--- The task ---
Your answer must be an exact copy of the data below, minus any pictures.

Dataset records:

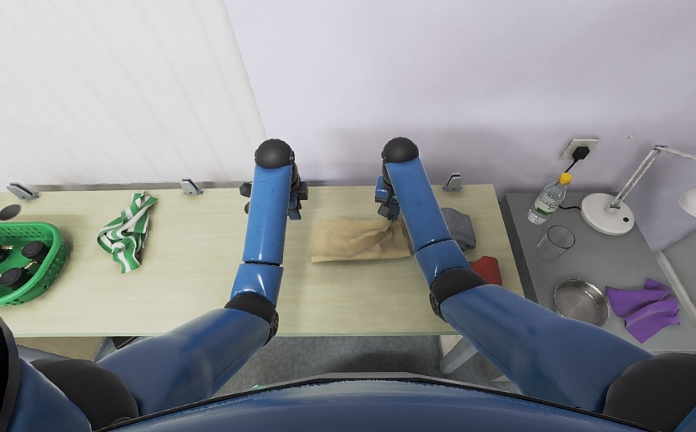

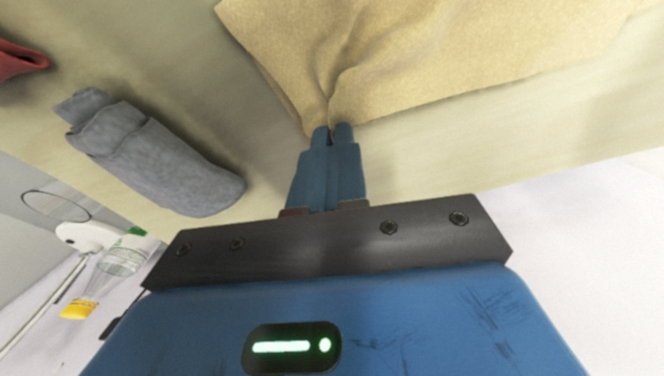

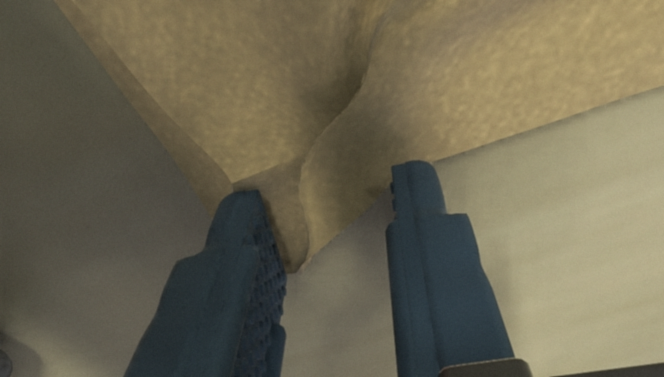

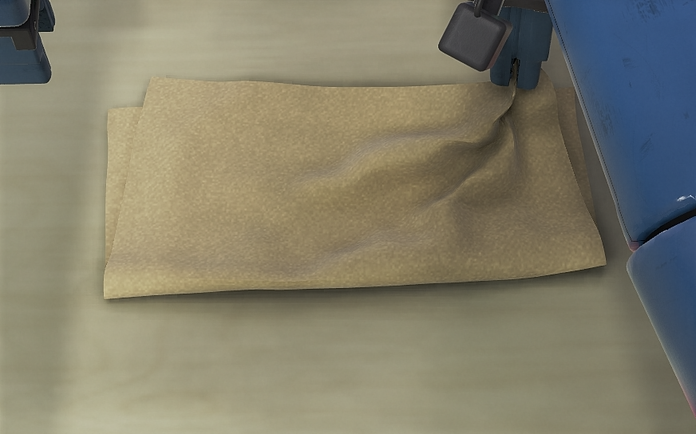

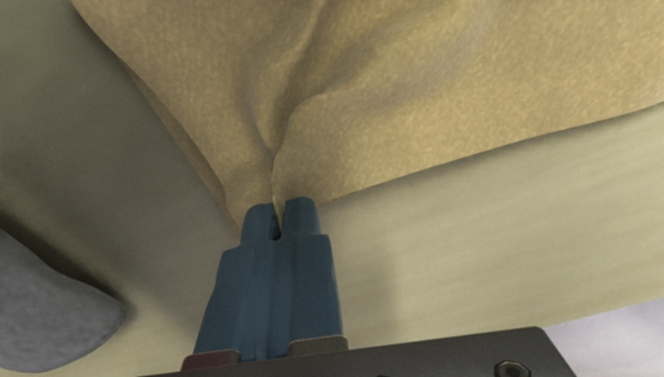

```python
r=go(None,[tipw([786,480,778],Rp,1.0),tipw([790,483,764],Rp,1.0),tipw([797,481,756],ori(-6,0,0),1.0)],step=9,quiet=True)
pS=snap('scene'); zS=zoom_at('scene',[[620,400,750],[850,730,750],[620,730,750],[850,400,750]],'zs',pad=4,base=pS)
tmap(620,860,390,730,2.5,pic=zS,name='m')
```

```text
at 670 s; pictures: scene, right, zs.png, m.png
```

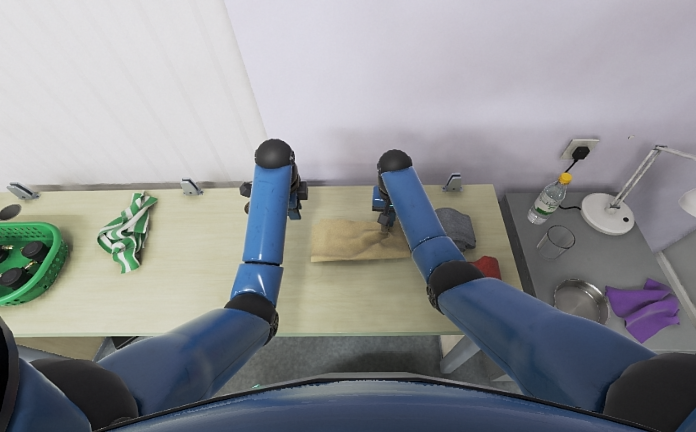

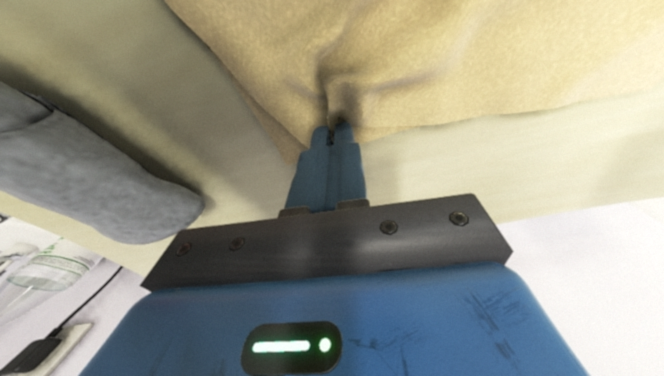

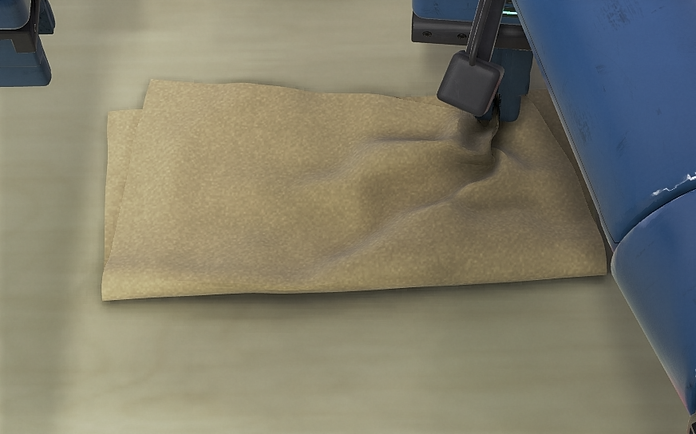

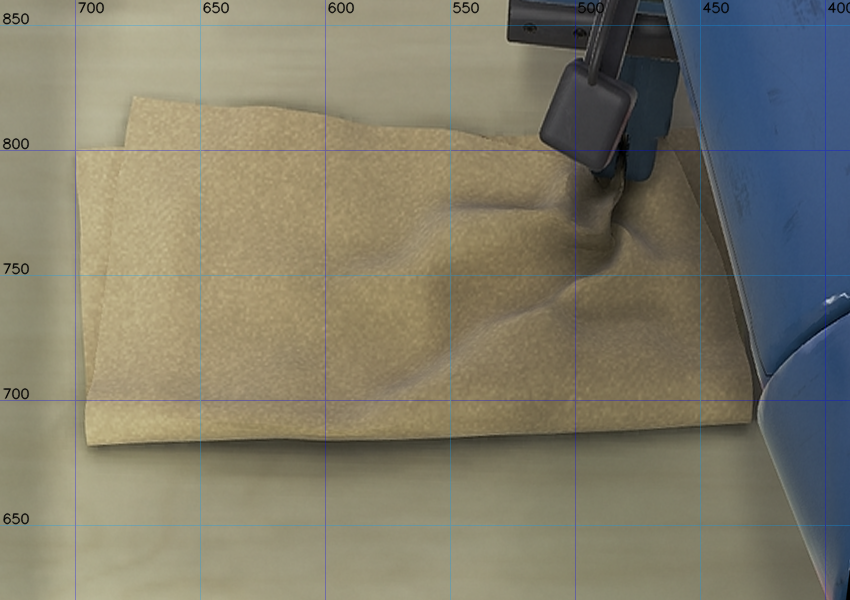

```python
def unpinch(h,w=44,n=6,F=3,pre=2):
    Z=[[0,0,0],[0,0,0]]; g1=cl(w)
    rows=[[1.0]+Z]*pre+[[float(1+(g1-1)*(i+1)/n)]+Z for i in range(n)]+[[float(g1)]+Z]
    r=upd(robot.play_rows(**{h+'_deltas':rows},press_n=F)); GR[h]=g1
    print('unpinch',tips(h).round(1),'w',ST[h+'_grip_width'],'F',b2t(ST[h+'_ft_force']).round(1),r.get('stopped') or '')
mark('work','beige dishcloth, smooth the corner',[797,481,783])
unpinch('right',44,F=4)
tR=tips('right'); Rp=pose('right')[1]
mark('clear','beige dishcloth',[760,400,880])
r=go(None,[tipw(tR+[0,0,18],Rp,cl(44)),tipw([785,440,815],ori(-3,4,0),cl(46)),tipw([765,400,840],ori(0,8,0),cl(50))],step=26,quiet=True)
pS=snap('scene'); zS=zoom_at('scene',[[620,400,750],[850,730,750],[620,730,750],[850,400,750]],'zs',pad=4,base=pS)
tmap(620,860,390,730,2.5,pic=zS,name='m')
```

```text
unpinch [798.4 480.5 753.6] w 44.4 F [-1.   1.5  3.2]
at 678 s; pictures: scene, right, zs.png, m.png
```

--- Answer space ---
```python
r=go(None,[tipw([786,480,778],Rp,1.0),tipw([790,483,764],Rp,1.0),tipw([797,481,756],ori(-6,0,0),1.0)],step=9,quiet=True)
pS=snap('scene'); zS=zoom_at('scene',[[620,400,750],[850,730,750],[620,730,750],[850,400,750]],'zs',pad=4,base=pS)
tmap(620,860,390,730,2.5,pic=zS,name='m')
```

```text
at 670 s; pictures: scene, right, zs.png, m.png
```





```python
def unpinch(h,w=44,n=6,F=3,pre=2):
    Z=[[0,0,0],[0,0,0]]; g1=cl(w)
    rows=[[1.0]+Z]*pre+[[float(1+(g1-1)*(i+1)/n)]+Z for i in range(n)]+[[float(g1)]+Z]
    r=upd(robot.play_rows(**{h+'_deltas':rows},press_n=F)); GR[h]=g1
    print('unpinch',tips(h).round(1),'w',ST[h+'_grip_width'],'F',b2t(ST[h+'_ft_force']).round(1),r.get('stopped') or '')
mark('work','beige dishcloth, smooth the corner',[797,481,783])
unpinch('right',44,F=4)
tR=tips('right'); Rp=pose('right')[1]
mark('clear','beige dishcloth',[760,400,880])
r=go(None,[tipw(tR+[0,0,18],Rp,cl(44)),tipw([785,440,815],ori(-3,4,0),cl(46)),tipw([765,400,840],ori(0,8,0),cl(50))],step=26,quiet=True)
pS=snap('scene'); zS=zoom_at('scene',[[620,400,750],[850,730,750],[620,730,750],[850,400,750]],'zs',pad=4,base=pS)
tmap(620,860,390,730,2.5,pic=zS,name='m')
```

```text
unpinch [798.4 480.5 753.6] w 44.4 F [-1.   1.5  3.2]
at 678 s; pictures: scene, right, zs.png, m.png
```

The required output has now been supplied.